Here's a complete set of solutions for arbitrarily many coins to a more restrictive version of the problem, where the second weighing is not allowed to depend on the result of the first.
Any solution is a partition of the N coins into nine groups according to where they appear in each weighing: left, right, or neither. Call the groups LL, LR, LX, RL, RR, RX, XL, XR, XX.
It's clear that XX = 0. Moreover, either LL or RR must be zero since a heavier coin in one group would mimic a lighter coin in the other, and likewise, LR or RL, LX or RX, and XL or XR must be zero. Since they're all nonnegative, we can represent a solution unambiguously by four integers: LL−RR, LR−RL, LX−RX, XL−XR.

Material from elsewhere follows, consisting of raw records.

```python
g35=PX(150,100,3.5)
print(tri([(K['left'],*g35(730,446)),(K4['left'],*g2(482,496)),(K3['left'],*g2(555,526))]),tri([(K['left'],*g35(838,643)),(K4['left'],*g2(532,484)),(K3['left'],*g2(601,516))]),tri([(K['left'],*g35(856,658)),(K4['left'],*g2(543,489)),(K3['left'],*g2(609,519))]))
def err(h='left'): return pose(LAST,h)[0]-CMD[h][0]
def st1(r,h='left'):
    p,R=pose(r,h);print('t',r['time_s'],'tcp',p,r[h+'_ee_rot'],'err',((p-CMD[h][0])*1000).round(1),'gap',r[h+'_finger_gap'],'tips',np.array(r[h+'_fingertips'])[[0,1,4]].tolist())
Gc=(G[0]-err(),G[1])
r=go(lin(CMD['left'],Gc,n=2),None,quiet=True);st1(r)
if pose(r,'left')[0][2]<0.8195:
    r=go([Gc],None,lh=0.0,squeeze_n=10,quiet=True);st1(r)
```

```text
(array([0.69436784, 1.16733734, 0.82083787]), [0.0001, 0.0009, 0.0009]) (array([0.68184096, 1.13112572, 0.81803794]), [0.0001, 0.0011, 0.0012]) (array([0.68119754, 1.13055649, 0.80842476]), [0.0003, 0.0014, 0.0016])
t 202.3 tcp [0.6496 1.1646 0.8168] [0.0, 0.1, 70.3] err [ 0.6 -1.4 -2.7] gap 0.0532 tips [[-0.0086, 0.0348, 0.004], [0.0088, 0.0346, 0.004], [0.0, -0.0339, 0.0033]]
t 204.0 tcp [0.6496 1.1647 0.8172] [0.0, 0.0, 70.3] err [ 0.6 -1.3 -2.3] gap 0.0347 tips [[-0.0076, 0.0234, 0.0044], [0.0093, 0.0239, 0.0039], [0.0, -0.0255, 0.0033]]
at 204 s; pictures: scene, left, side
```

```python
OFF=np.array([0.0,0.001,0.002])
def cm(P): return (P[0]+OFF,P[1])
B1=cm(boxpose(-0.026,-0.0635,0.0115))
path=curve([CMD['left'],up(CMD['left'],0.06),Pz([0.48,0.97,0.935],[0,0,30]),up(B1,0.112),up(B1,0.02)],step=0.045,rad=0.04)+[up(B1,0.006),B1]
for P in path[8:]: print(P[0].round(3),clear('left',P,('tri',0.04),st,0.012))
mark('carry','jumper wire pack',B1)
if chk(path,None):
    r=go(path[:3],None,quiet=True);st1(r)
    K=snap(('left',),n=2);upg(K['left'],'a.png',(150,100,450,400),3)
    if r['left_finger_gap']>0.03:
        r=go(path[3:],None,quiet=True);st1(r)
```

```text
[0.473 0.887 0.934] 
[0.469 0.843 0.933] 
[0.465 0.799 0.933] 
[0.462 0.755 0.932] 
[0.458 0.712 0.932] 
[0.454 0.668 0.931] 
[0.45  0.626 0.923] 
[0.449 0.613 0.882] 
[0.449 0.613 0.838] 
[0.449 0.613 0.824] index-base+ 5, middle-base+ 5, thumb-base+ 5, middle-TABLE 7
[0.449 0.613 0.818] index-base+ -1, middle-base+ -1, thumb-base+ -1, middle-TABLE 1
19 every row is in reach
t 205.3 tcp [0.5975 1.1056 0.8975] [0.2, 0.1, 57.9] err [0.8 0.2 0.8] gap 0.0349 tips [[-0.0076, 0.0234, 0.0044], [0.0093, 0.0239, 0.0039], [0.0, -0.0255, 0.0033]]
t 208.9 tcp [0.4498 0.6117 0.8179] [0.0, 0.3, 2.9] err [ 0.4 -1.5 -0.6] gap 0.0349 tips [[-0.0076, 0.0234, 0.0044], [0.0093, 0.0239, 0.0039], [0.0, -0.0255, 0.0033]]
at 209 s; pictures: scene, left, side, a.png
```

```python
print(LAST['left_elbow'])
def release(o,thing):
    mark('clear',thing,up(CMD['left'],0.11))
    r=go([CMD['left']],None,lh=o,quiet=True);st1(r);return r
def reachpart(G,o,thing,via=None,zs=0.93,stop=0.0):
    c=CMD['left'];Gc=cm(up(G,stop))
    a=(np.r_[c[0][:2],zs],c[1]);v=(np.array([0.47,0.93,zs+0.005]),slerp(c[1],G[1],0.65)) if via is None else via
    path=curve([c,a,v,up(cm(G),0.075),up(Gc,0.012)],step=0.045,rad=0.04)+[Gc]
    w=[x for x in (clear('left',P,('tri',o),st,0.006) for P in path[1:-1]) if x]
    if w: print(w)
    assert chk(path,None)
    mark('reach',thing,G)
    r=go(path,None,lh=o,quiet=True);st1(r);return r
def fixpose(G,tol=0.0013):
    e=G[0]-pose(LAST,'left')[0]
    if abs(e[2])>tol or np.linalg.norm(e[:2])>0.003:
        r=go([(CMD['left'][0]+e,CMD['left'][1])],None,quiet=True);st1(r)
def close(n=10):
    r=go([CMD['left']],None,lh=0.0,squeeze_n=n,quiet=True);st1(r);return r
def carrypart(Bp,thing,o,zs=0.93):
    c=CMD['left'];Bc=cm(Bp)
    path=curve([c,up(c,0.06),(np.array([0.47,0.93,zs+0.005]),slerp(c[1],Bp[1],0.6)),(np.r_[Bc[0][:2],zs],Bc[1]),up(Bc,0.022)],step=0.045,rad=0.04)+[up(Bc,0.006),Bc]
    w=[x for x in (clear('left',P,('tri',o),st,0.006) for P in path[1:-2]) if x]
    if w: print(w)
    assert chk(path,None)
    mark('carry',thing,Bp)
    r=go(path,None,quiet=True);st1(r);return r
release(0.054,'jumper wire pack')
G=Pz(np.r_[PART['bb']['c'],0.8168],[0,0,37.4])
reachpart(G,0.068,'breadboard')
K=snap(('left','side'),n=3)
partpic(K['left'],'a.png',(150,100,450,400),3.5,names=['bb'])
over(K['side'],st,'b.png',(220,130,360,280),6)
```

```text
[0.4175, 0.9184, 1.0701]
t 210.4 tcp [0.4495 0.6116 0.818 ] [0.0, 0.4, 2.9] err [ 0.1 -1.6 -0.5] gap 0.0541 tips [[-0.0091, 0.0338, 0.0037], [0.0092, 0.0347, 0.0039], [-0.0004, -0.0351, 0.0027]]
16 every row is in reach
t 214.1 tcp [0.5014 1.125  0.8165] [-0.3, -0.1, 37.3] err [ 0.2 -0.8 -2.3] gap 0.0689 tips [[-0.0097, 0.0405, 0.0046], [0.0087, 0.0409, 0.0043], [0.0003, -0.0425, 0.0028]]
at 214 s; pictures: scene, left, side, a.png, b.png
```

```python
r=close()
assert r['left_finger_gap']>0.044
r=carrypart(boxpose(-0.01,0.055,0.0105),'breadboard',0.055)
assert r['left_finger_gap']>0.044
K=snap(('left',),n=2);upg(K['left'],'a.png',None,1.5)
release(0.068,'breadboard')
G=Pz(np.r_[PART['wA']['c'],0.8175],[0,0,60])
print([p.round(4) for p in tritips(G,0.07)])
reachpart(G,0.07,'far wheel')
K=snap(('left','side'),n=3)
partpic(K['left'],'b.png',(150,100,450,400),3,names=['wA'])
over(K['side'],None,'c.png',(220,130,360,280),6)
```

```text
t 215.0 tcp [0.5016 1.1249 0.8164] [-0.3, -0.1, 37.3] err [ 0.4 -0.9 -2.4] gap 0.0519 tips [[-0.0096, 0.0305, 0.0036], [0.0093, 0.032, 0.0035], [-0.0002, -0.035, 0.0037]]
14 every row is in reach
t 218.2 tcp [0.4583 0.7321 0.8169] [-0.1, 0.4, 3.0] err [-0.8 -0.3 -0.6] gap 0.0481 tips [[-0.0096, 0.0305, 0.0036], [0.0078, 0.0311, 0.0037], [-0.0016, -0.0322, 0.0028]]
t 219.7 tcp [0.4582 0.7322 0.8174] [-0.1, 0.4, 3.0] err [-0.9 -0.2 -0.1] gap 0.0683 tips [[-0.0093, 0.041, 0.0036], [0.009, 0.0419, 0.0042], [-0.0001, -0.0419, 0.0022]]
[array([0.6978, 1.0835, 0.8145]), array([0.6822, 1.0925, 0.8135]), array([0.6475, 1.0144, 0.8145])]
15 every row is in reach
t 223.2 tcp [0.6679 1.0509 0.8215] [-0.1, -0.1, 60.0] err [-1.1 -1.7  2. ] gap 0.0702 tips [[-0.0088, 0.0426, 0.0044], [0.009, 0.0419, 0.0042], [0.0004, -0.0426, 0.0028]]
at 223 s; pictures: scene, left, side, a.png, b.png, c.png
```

The problem is symmetric under interchange of the pans in either weighing or swapping the weighings. We may as well fix the pan order by saying LX = XL = 0 and the weighing order by saying LR = 0, so the solution becomes LL−RR, RL, RX, XR.
There are three (almost-)linear constraints on the four variables: the total number of coins is N and the number of coins on each side in each weighing must be equal: $$\begin{eqnarray} |\mathrm{LL} - \mathrm{RR}| + \mathrm{RL} + \mathrm{RX} + \mathrm{XR} &=& N \\ \mathrm{LL} &=& \mathrm{RR} + \mathrm{RL} + \mathrm{RX} \\ \mathrm{LL} + \mathrm{RL} &=& \mathrm{RR} + \mathrm{XR} \end{eqnarray}$$ Note the second one implies $\mathrm{LL}-\mathrm{RR} \ge 0$, so $\mathrm{RR} = 0$. The constraints can be solved to give $$\begin{eqnarray} \mathrm{RL} = N - 3\,\mathrm{LL} \\ \mathrm{RX} = 4\,\mathrm{LL} - N \\ \mathrm{XR} = N - 2\,\mathrm{LL} \end{eqnarray}$$ The resulting values are in range iff $\mathrm{LL} \in \left[ \frac N 4, \frac N 3 \right] \cap \mathbb Z$. I believe all of those are solutions as there is nothing else that would stop them from being solutions.
This gives no solutions for 1, 2, or 5 coins. There are obviously no solutions to the original problem for 1 or 2 coins, but Goldstein's solution works for 5, so apparently result-dependent weighing is necessary in that single case.